What Terrell Owens failed to realize was the NFL has rules and regulations in place that prohibit investment in projects that contain gambling. But that wasn’t the worst of it. That form of electronic bingo designated for Country Crossing was potentially illegal in the state of Alabama. In January 2010, two weeks after it opened, Alabama officials raided the property and seized the machines and equipment. Just like that, Owens investment of $2 million vanished.

Owens and his other financial disasters

Unfortunately, the investment in Country Crossing wasn’t an anomaly for Owens. He has a track record of decisions that resulted in losses of large sums of money.
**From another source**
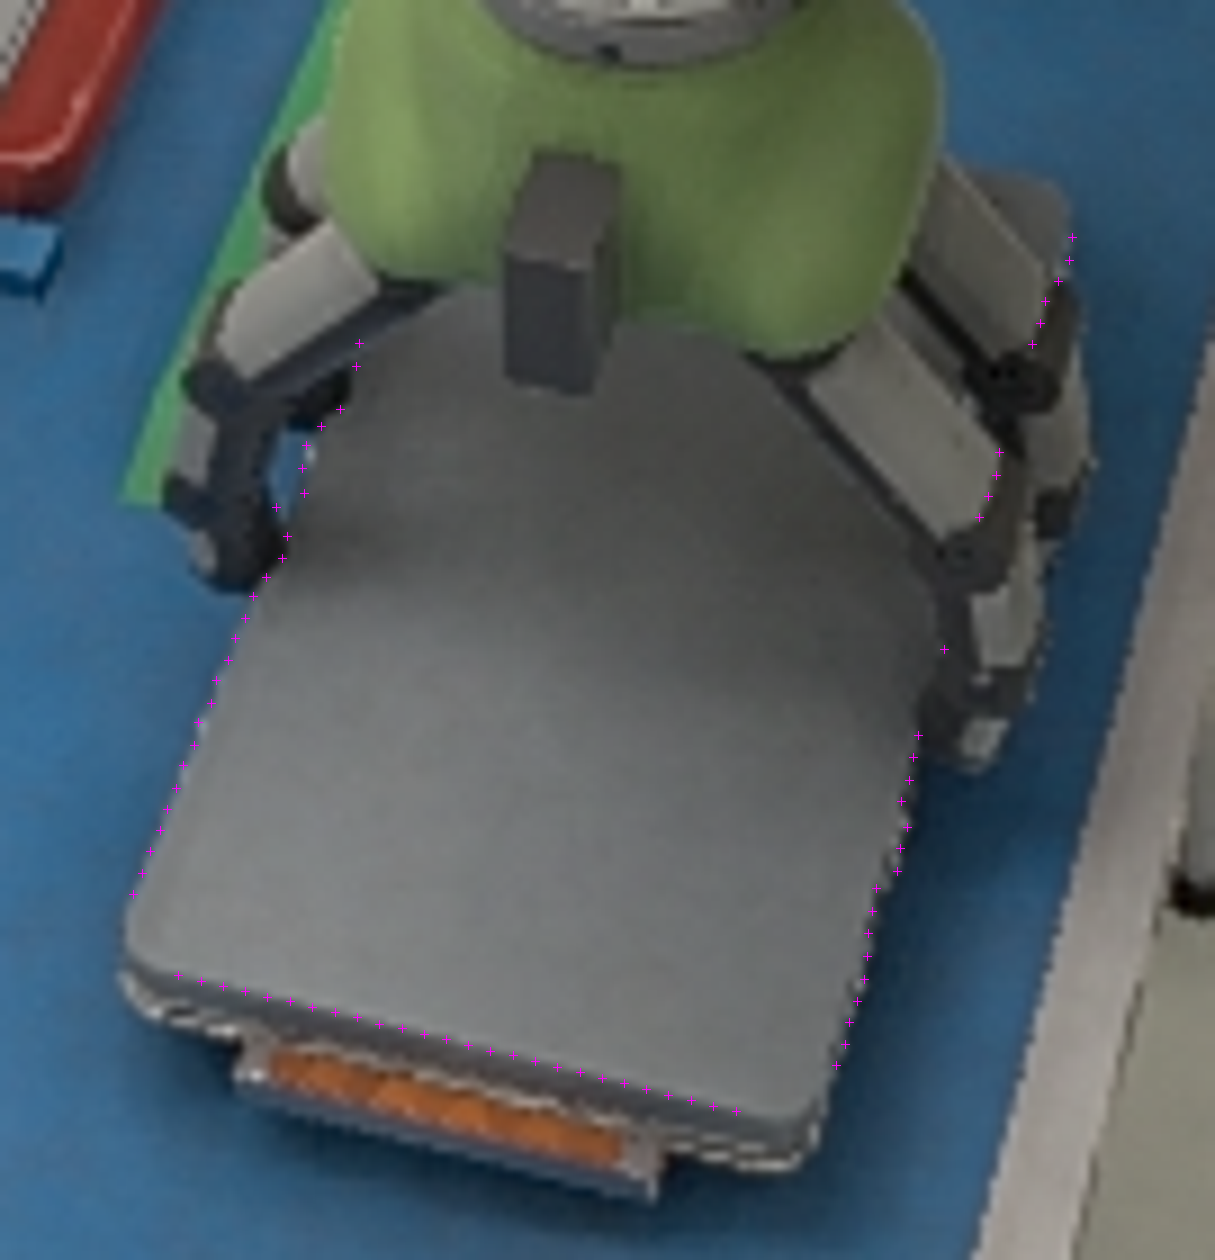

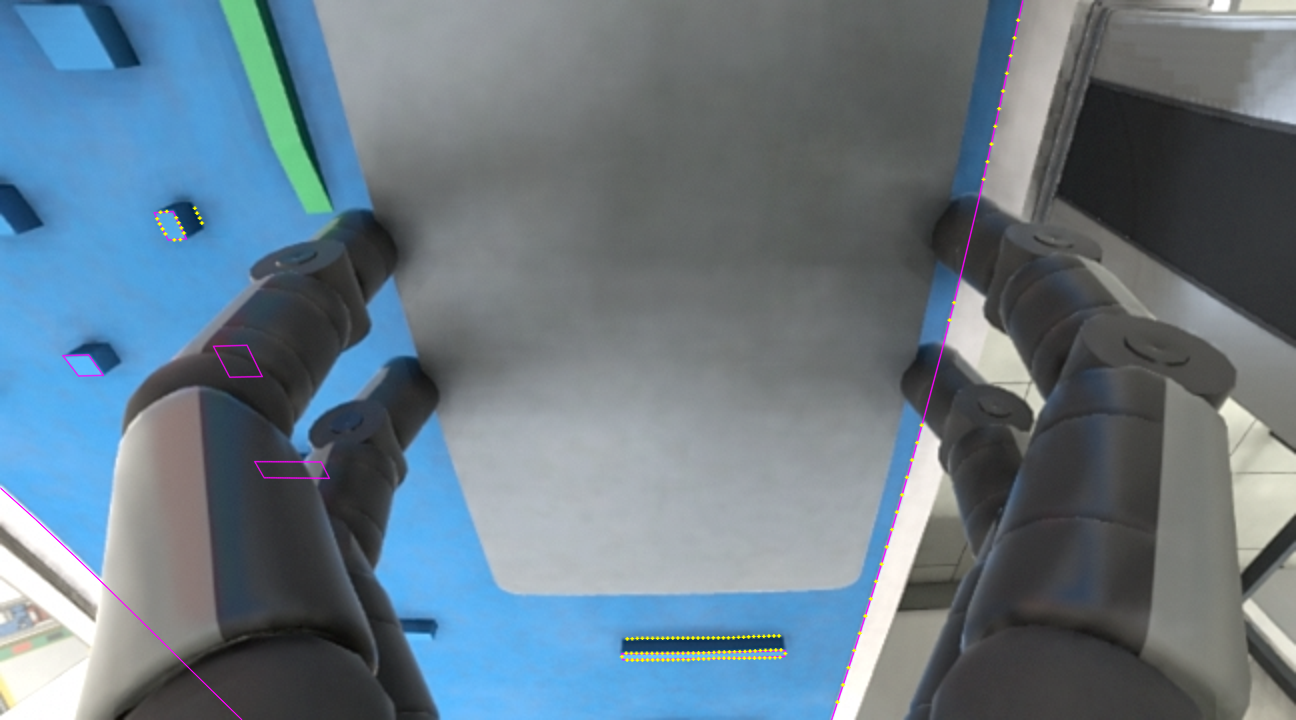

Terrell Owens said the main culprit for all of them is trust. He’s been burned time and again by others, who he trusted and allowed to manage his money, similar to Country Crossing. These financial advisers, according to Owens, put him in a series of risky, highly leveraged ventures that he only discovered late in 2010 when he demanded a full accounting.

Owens particularly struggled with investments he made in multiple houses and condos, which he assumed he could rent out. When the real estate market collapsed in 2008, the properties drastically decreased in value, and no one wanted them. On one house in New Jersey that he paid $3.9 million for, he ended up selling for $1.7 million in late 2010.

Owens’ finances took another hit when a friend of his methodically drained one of his bank accounts of more than $270,000. Owens also admitted his judgment in women cost him millions. In particular, four women whom he paid a total of $44,600 a month in child support for his four children, ages 5 to 12. He never even dated the women. 

Owens has learned from mistakes and advising others

Today, Owens appears to be a changed man and has learned from his costly mistakes. He now offers advice to other young NFL players in hopes they won’t follow the same path, which has drained him of most of the $80 million he earned during his playing days.

He said one of the first tenets he teaches is not to live beyond your means. He said too often players get sucked into wanting expensive cars and flashy jewelry just because others are doing it. That’s really irresponsible and he sees that now.

Terrell Owens said the main thing he recommends is to avoid putting too much trust in someone else with your money. Whether it’s financial advisers or friends, Owens said it’s incumbent on the individual athlete to stay involved with the financial decisions, and that means actually understanding where the money is going and how it’s being used.

In the end, it appears after all these years, the Hall of Famer finally understands with those big-money contracts come big-time responsibilities, and he’s doing his part to help others. Unfortunately for him, it comes $80 million too late.